Yeniden yastığıma yattığımda elim boş olan diğer yastığa gitti. Aldım ve kokladım. Kokusu sinmişti ve tazeydi. Gece gelmişti. Burada benimle uyumuştu. Sabahta erkenden kalkıp gitmişti. İşleri ya söylediği gibi yoğundu ya da benden kaçıyordu.

Kavga etmemiştik tartışmamıştık bile. Benden kaçmasının tek bir nedeni olabilirdi. O da geçen gün yaşadıklarımız. Yakınlaşmamızdan ötürü benden uzak durması gerektiğini düşünmüş olabilirdi.

Ortada para olduğu için bazı şeyler bana da yanlış geliyordu. Ona bu konuda hak verebilirdim. Fakat biz para için birlikte değildik ki. Birbirimize aşık olmuştuk. Her aşık olan insanlar gibi yaşadıklarımız çok normaldi. Aynı oda içindeydik ve sürekli yan yanaydık. Ateşle barut olduğumuz aşikarken bu gerçekten daha ne kadar kaçabilecektik? Aramızdaki çekim üstelik aşktan çok daha öte ve baskın bir duyguydu.
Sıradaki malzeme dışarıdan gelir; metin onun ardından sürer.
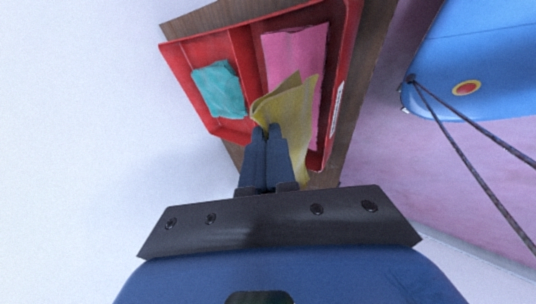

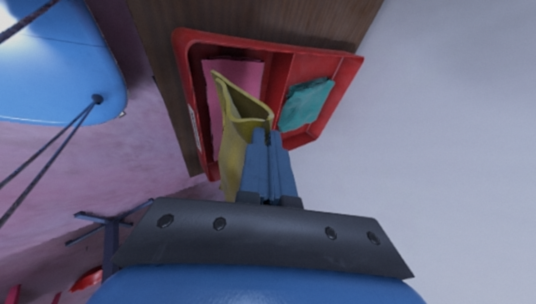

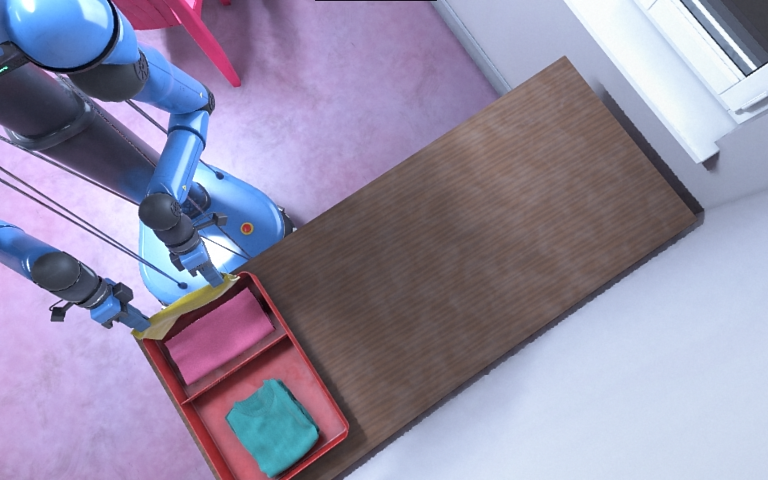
Onu gördüğüm ilk anda anlamıştım yaşamanın sadece yemek yiyip su içmekten ibaret olmadığını. Kalbimin sesini ilk kez o zaman duymaya başlamıştım. Sanki kalbim ilk kez o gün atmaya başlamış veya attığını ilk kez o gün hissetmiştim. Tüm bunları bildiğim halde ondan nasıl ve ne kadar uzak durabilirdim ki?
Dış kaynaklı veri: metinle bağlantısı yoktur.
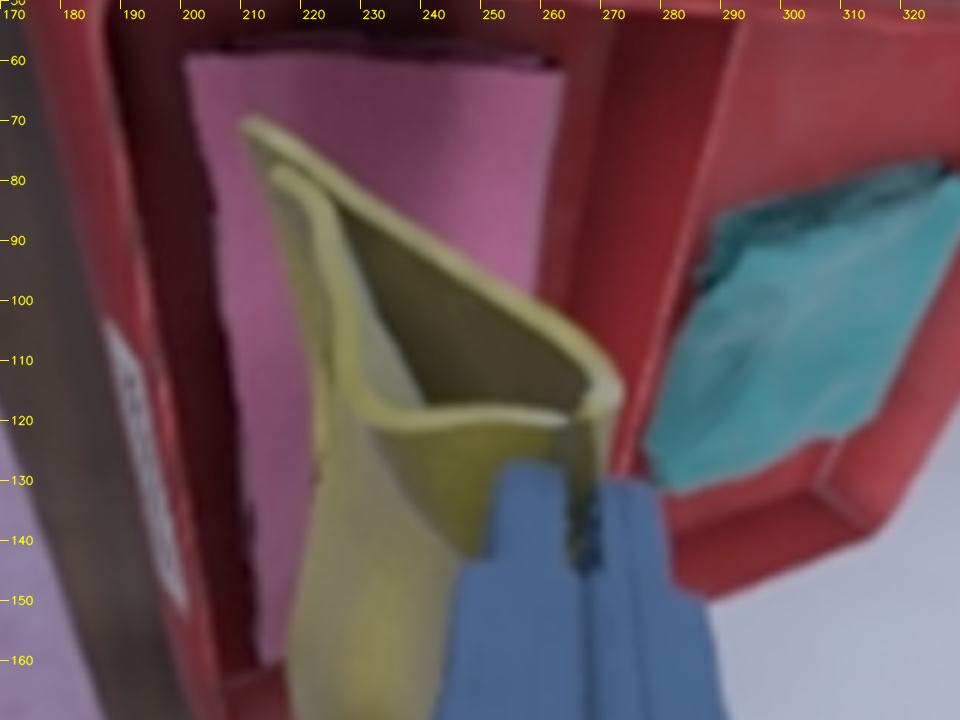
Mert benim ilk aşkımdı. 18 yaşındaydım ve istediğim her şeyi yapabilirdim. Yaşayacaklarımın ağırlığını düşünerek hayatıma devam edemezdim. Yaşamam gereken çok şey vardı. İyi ya da kötü. Ben bu yaşıma kadar yaşadığımı bile hissetmiyordum. Onunla var olmuş gibi hissederken ondan nasıl uzak kalabilirdim? Kalbimi saran adama kendimi nasıl teslim etmezdim? Mert bunları düşünemiyor muydu? Benden daha ne kadar uzak duracağını düşünüyordu acaba? Bir gün bir kıvılcım kopacak ve ikimizde o ateşte cayır cayır yanacaktık. Bundan kaçmak mümkün müydü?